Three Secrets To Make A Good First Impression

Three secrets to make a good first impression

It’s true, there are many myths surrounding the first impression. Some people make very good first impressions, but terrible second, third, fourth impressions. But the opposite can also happen: you meet someone and immediately assume that they are untrustworthy. You feel like you definitely don’t get along with him, and then you realize you were very mistaken.

The first impression is especially important in professional situations or when socializing. In these cases, it’s impossible for others to really get to know you at first, so the first impression will set the tone. We’ve all had moments when we felt the need to make a good first impression. After all, it can open doors and break down obstacles.

According to psychologist John Bargh of Yale, we form our first impression of someone within two tenths of a second. It arises from the limbic system. This first impression is reflected in the willingness or interest we then show to build a connection with someone. If the first impression is good, we are more open, and vice versa.

In professional situations it becomes more calculating. You don’t act the same for a boss as you do at home in your living room. And it has nothing to do with hypocrisy, but rather with a reasonable estimation that there are certain expectations you have to meet. If you want to make a good first impression now, here are three tips.

Being natural: the first secret to a good first impression

Acting naturally does not mean being shameless or rude. A job interview or an academic presentation is certainly not the same as partying with your friends or watching television in bed. Going too far with spontaneity can make you come across as rude or arrogant.

Woman in forest

Being natural means showing an image that aligns with the person you really are. That is, if you are a messy person, don’t try to project the image of a neat person. What you can do is try to control this aspect of yourself if you think it could be harmful in the context. For the first impression: highlight your strengths and limit your weaknesses. But you have to be aware of it first.

Go ahead and put on some makeup, but not so much that someone thinks you’re a different person or doesn’t recognize you when you take it off.
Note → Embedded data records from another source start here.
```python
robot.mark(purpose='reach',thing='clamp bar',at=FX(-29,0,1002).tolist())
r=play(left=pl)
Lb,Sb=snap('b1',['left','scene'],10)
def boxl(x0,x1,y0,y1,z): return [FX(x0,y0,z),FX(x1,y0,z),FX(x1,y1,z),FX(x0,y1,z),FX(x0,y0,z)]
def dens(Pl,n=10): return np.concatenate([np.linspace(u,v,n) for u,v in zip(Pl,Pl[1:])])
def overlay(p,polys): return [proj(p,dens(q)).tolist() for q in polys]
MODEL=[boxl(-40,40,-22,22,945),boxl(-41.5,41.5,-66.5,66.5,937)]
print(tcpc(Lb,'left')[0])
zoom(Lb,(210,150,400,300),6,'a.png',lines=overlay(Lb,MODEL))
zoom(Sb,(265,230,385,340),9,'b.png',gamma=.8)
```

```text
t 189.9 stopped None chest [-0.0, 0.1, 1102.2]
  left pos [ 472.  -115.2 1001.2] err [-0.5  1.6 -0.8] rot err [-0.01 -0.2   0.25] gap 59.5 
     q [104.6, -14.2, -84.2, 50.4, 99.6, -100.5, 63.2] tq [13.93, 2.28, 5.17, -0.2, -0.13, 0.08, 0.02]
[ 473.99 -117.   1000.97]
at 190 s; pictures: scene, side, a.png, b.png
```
Think of naturalness like your sense of smell: people discover it immediately.

Confidentiality

It will be hard for someone to trust you if you are not honest.  If you want to make a good first impression, but use lies or deceit to do so, you are undermining yourself. At the same time, you feel stress because you have to maintain the lie.

Boy with glitter

Trust yourself, trust others and trust life. It’s better to say you don’t have the authority to talk about a particular subject because you don’t know enough than to embarrass yourself if you try to convince the other person of something by just making something up.

It’s better to admit you’re a little nervous than to pretend you’re confident but clearly tense. You don’t have to force anything. Trust that no matter how the situation ends, it will be the best outcome for you if you are honest.

Direct communication

Be specific with the posts you want to show. When asked, answer the person clearly and don’t get distracted by other topics. Try not to talk about other things. Think about how conversations leave a better first impression when the exchange between the speakers is dynamic.
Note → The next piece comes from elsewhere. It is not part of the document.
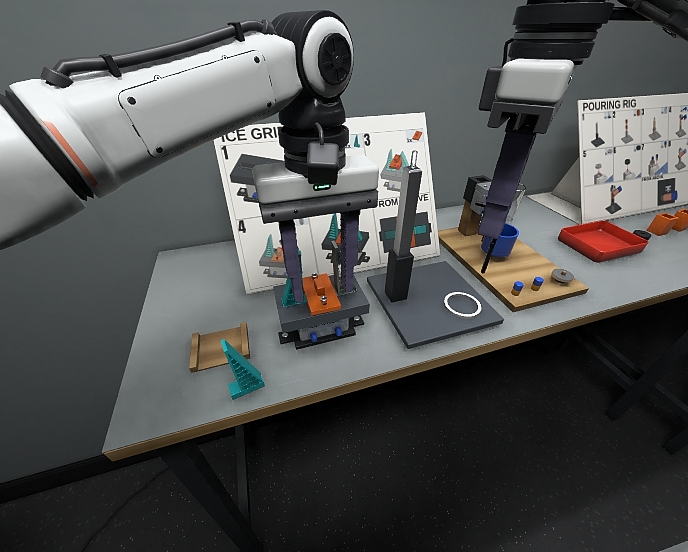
It is important to be communicative. Don’t assume that your ideas are understood or that being concise is the same as getting to the point. Someone who doesn’t wait their turn shows insecurity and that’s not what you want.

reach out hand

The point is to make it as simple as possible when you start a new relationship. This new connection is a blank slate. An opportunity to start writing clearly and beautifully. Relationships built on simplicity tend to work better.

A good first impression contributes to a good attitude on both sides. So from this perspective, a little makeup is okay, but do it intelligently and be yourself.